Who’s going to get rich?
For Pinterest’s current shareholders and employees, as well as the private market investors who have poured around $1.5 billion into the company, the I.P.O. could provide a windfall. Here’s a rundown of who stands to gain:
Mr. Silbermann would hold a stake worth $878 million at the high end of the offering.
Mr. Sciarra and Mr. Sharp, his fellow co-founders, will hold stakes worth $721 million and $161 million.
Bessemer Venture Partners will be Pinterest’s largest shareholder, with a stake worth about $1 billion.
FirstMark and Andreessen Horowitz are the next two biggest venture capital investors with holdings of $755 million and $740 million.
Fidelity and Valiant Capital Management will hold stakes of $549 million and $460 million.
What everyone’s saying about the I.P.O.
Pinterest is “taking some of the hype out of the I.P.O. process” by initially pricing its I.P.O. below its last private market valuation, Gina Chon of Breakingviews argues. That, she says, could help it argue that its “conservative approach puts the long-term interests of both the company and its investors first.”
On the other hand, Pinterest’s “guarded approach may be risky,” Laura Forman of Heard on the Street writes. Since 2014, just 13 U.S. tech companies have priced their I.P.O. below their last private market valuation, she says, and “the 10 of those with publicly available financing data that have traded for a full 12 months lost 19.2 percent of their value on average in their first year.”
“Is it good enough to grow at 60 percent a year?” Shira Ovide of Bloomberg Opinion asks. “Under normal circumstances, this kind of company would be a must-have for investors,” she adds, but with investors also considering growth-focused companies like Lyft and Uber, Pinterest could experience “cooler demand from investors.”

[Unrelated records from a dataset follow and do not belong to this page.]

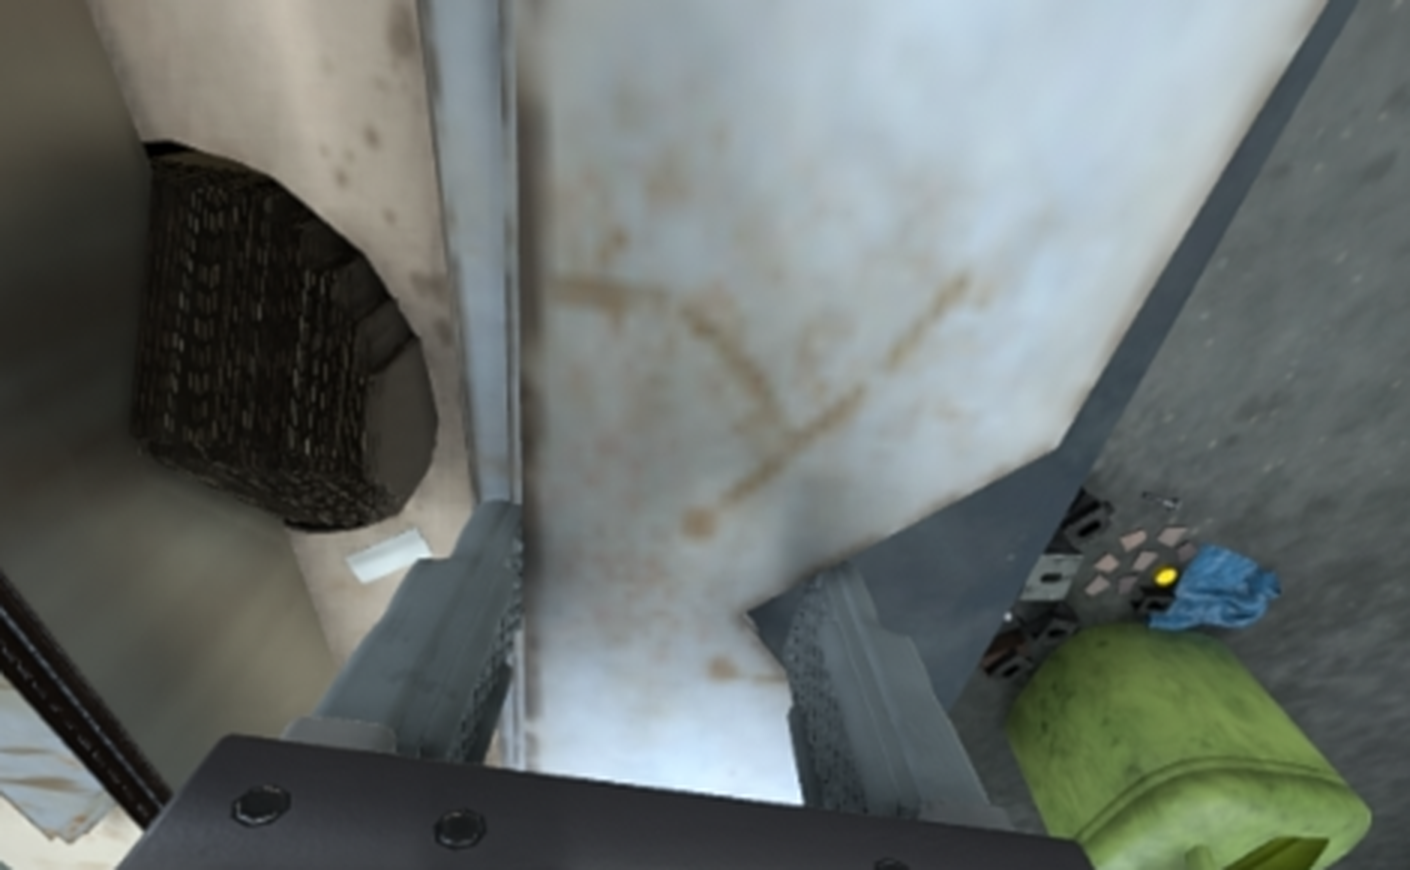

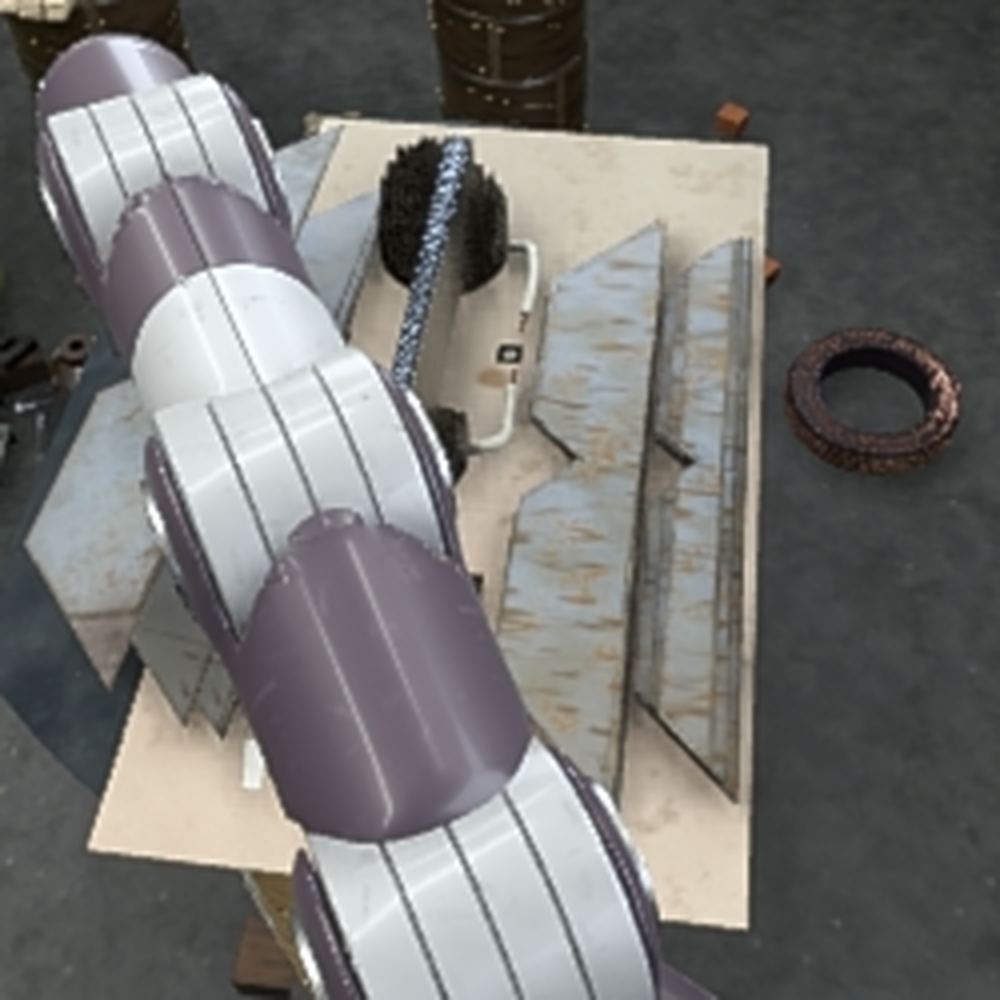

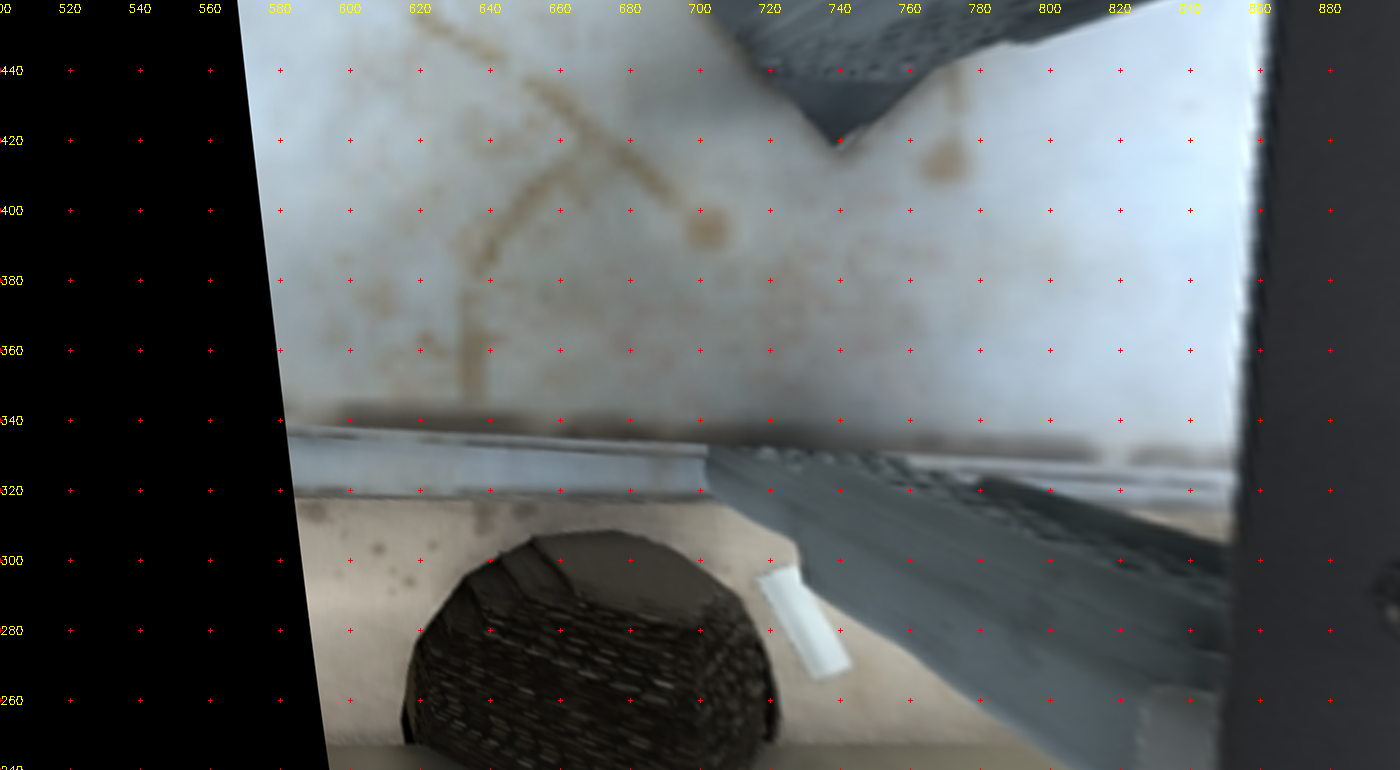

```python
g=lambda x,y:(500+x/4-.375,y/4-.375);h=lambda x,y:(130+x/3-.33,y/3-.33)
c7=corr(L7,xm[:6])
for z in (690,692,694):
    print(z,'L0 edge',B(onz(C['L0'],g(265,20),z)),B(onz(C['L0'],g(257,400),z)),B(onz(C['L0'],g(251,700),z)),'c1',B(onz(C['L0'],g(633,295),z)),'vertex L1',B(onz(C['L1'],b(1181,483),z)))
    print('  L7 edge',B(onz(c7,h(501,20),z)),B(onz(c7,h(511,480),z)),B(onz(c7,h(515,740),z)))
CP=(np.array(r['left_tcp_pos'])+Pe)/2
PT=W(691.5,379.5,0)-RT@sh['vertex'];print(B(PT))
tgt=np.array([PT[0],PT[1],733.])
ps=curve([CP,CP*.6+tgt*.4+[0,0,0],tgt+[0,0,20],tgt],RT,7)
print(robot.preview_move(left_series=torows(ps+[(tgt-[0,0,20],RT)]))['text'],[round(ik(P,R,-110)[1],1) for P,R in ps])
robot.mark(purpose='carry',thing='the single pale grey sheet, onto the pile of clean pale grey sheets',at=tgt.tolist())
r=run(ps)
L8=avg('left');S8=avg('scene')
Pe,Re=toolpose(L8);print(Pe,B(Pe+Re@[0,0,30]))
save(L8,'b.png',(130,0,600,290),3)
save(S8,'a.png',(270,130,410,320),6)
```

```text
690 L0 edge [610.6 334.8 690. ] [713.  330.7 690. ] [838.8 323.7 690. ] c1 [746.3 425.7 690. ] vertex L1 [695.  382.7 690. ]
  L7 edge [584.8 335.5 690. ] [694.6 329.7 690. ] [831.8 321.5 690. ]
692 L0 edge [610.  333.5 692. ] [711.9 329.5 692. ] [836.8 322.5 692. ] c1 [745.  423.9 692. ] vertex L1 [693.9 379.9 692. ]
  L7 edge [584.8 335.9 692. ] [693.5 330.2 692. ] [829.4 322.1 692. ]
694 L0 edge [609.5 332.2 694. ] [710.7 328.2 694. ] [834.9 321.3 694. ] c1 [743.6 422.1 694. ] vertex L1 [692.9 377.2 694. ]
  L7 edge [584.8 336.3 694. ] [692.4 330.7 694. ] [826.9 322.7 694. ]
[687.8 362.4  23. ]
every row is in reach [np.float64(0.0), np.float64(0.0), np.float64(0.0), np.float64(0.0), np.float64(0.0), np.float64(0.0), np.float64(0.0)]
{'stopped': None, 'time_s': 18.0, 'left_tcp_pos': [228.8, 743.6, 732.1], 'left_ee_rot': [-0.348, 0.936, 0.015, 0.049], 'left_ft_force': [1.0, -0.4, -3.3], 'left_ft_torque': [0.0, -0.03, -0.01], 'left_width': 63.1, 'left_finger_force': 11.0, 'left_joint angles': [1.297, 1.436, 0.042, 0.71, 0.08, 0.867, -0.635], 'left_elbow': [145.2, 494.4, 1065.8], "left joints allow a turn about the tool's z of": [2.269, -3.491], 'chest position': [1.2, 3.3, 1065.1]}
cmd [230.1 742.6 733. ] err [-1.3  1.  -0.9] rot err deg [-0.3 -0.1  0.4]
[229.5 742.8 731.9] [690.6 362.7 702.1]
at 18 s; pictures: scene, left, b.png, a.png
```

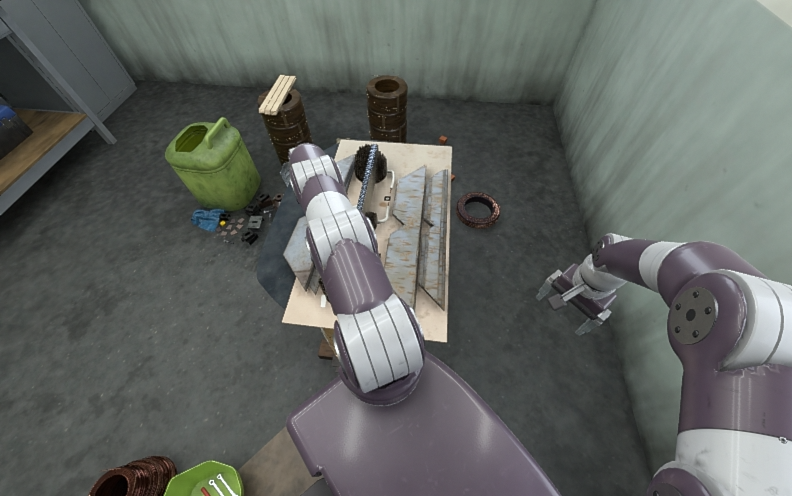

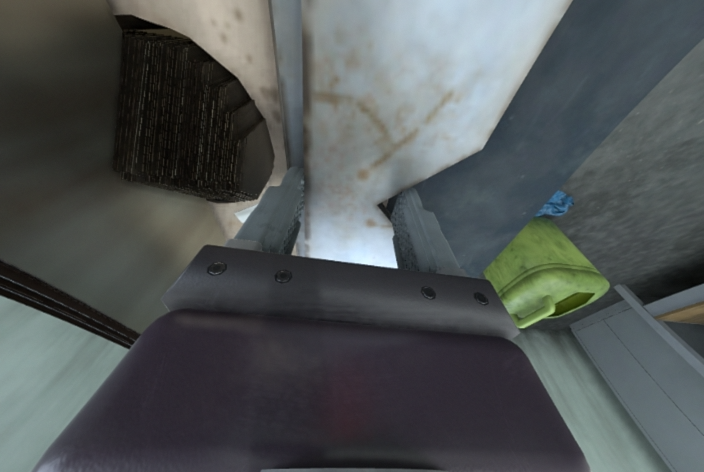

And finally, its elevator pitch
An I.P.O. prospectus often features an idealistic, sometimes corny, letter from the company’s founders about their vision for the firm. Pinterest’s might make non-Silicon Valley types squirm a little, but it also takes a not-so-subtle dig at other social networks:
“Pinterest is designed to inspire. Pinners tell us they love how they feel on Pinterest: optimistic, confident and inspired. We work hard to keep the enemies of inspiration — comparison, cynicism, judgment — off of Pinterest.”
“Pinterest is personal. Not social. Pinterest isn’t about your friends or celebrities, it is about you. There are many tools to connect people, but there are few that help you connect with yourself.”
“Pinterest is made for real world action. Most ideas on Pinterest can be made, bought, tried or visited. Our end goal isn’t for you to browse images and videos all day. We want you to eventually make the ideas you see a part of your life.”